Nigeria: Lessons From Thaksin Shinawatra’s Conviction

A couple of weeks back, a former Prime-Minister of The Republic of Thailand, in the person of Thaksin Shinawatra, was sentenced to two (2) years imprisonment by a Court in the country, on charges of corruption and fraudulent embezzlement of public funds, throwing a wide section of this struggling Asian nation into wide ecstasy and jubilation.

It is noteworthy that ex-PM Shinawatra, who was alleged to have shamelessly looted the treasury of his country, siphoning huge sums of monies abroad, had all along been evading arrest and playing the game of hide and seek, as regards returning back home to answer to these charges. Instead of owning up to his sins, he has preferred to remain in exile in England, where he has continued to live large, throwing money around in reckless extravagance, and at one time even became the owner of topflight English Premier League club side, Manchester City, before he later sold it to the Abu Dhabi Group.

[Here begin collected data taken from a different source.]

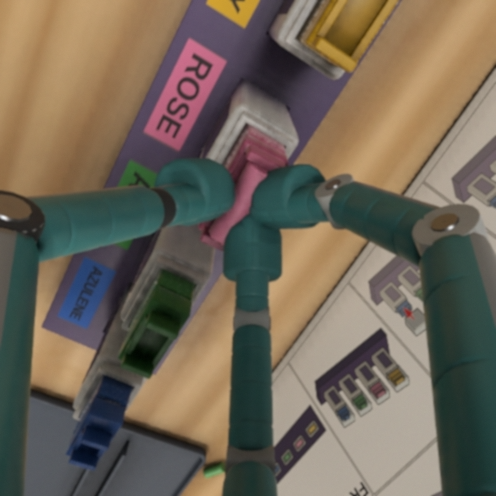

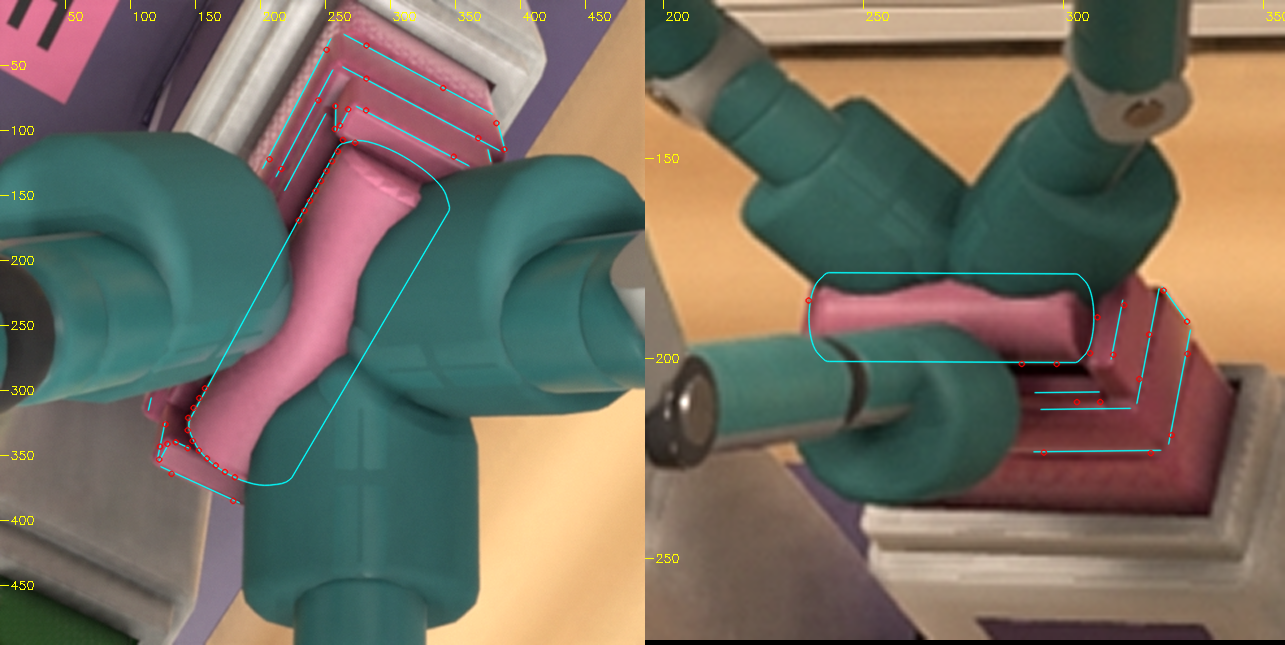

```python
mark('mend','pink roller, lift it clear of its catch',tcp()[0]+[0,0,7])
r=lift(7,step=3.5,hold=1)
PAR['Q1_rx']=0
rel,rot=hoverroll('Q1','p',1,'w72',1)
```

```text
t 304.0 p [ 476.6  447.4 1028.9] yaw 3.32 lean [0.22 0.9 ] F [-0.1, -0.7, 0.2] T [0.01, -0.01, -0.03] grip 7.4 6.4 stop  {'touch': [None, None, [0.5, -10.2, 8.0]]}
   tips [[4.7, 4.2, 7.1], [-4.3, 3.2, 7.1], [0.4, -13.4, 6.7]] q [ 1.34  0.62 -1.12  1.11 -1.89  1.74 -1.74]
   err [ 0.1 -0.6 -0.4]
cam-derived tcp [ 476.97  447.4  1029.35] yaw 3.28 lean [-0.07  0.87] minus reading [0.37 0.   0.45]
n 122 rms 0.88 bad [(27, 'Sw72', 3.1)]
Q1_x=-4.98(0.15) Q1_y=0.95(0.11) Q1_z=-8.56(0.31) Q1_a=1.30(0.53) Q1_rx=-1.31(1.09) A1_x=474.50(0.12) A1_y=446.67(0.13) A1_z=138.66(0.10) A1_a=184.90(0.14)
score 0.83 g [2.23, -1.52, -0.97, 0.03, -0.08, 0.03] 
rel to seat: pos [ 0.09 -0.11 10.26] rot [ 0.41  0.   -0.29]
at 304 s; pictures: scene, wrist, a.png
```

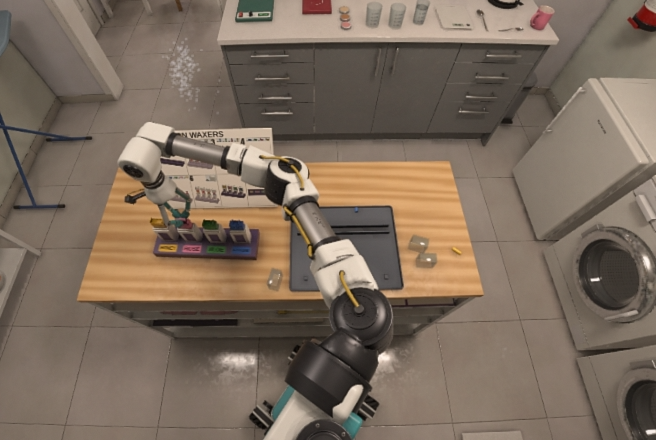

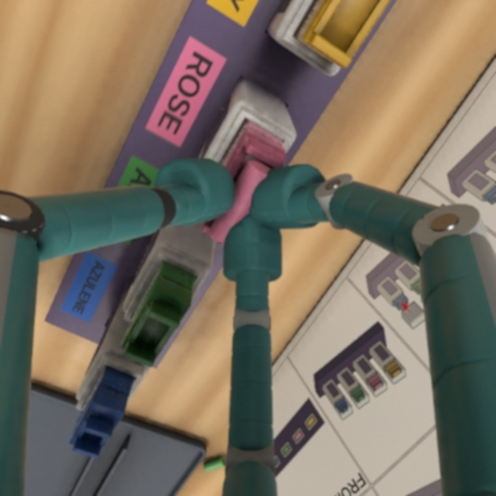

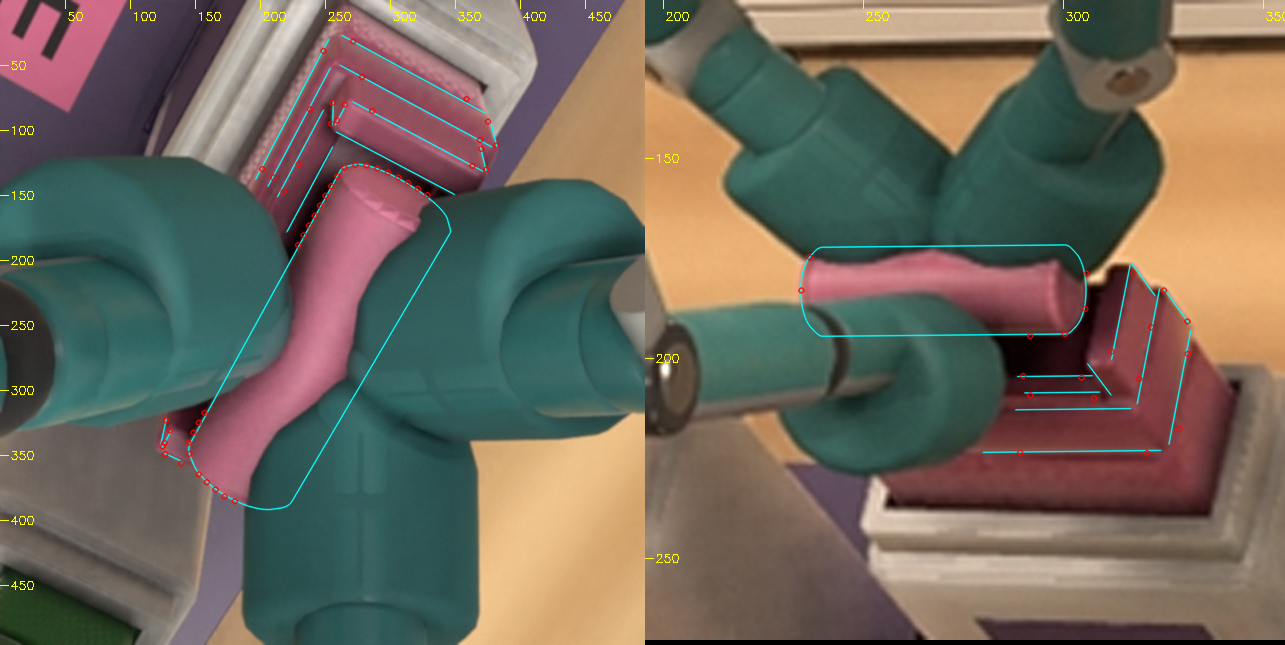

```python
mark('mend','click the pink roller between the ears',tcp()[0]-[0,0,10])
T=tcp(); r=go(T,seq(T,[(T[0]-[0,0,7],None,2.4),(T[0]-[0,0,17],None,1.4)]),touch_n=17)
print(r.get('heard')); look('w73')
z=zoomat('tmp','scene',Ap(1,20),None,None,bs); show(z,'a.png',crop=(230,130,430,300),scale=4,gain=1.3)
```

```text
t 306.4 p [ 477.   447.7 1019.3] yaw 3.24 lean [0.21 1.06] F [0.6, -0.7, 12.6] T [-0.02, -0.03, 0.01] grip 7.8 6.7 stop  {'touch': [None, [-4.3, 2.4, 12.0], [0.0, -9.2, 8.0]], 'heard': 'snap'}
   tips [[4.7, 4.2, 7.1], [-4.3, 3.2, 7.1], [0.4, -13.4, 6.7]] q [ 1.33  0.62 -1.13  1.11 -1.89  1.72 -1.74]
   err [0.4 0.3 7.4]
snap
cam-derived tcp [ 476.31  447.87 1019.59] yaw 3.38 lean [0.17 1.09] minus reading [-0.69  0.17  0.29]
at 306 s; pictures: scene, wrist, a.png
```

Though Thaksin Shinawatra may have been convicted in absence, however, the Shinawatra’s case quickly reminds one of the peculiar corruption in Africa, particularly in Nigeria, and of how many of how leaders have in time past plundered the economy and looted the treasury, and still got away with it. Even though it is not usually unusual for the new governments to quickly institute some phony probe panels and investigative commissions, but the undeniable truth is that they usually fade away as quick as they have come, and only end up been another source of distraction from their real job of governance, deceit, and unnecessary stirring up of the people’s hope.